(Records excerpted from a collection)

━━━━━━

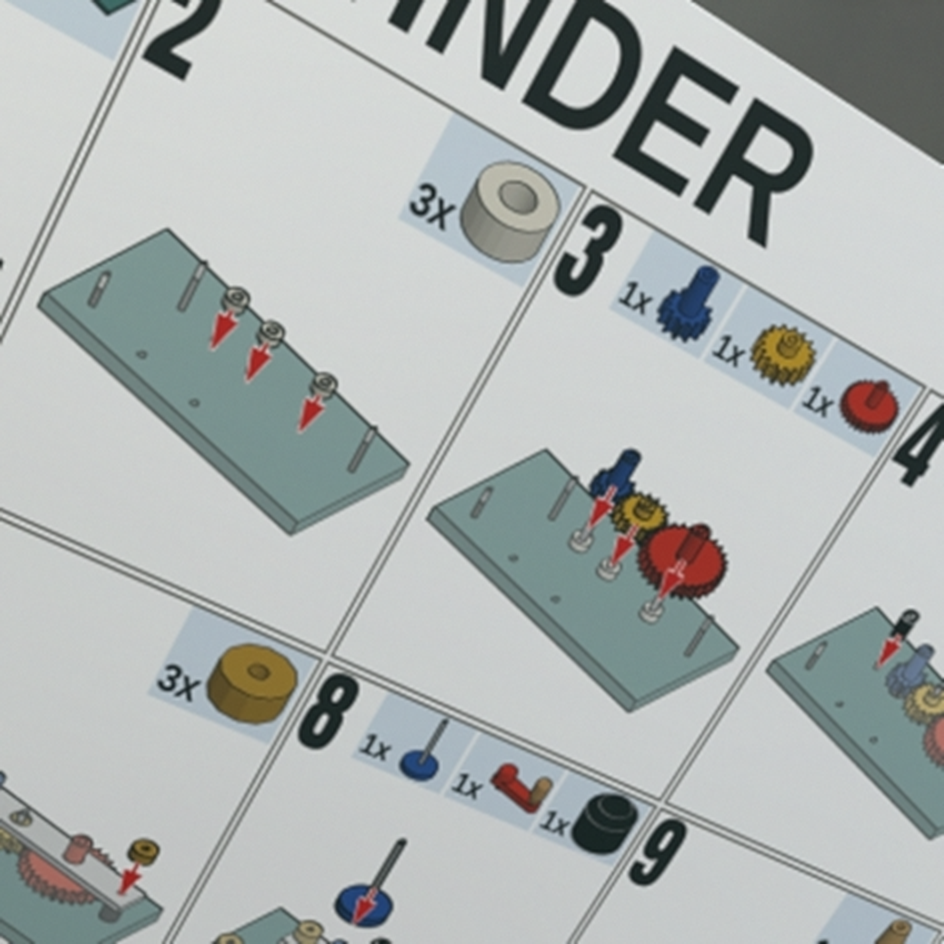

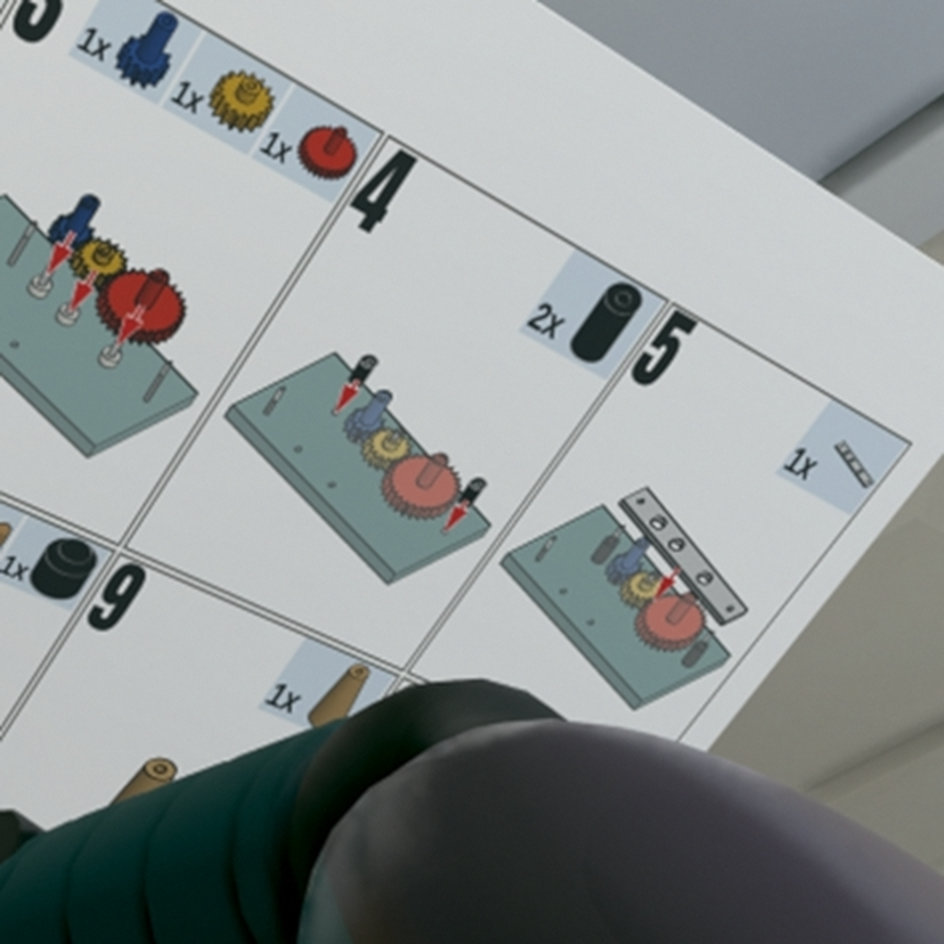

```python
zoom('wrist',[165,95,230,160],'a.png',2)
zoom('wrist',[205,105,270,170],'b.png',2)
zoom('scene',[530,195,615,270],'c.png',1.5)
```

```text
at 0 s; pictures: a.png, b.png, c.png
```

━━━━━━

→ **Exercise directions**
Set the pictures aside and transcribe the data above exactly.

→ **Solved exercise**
```python
zoom('wrist',[165,95,230,160],'a.png',2)
zoom('wrist',[205,105,270,170],'b.png',2)
zoom('scene',[530,195,615,270],'c.png',1.5)
```

```text
at 0 s; pictures: a.png, b.png, c.png
```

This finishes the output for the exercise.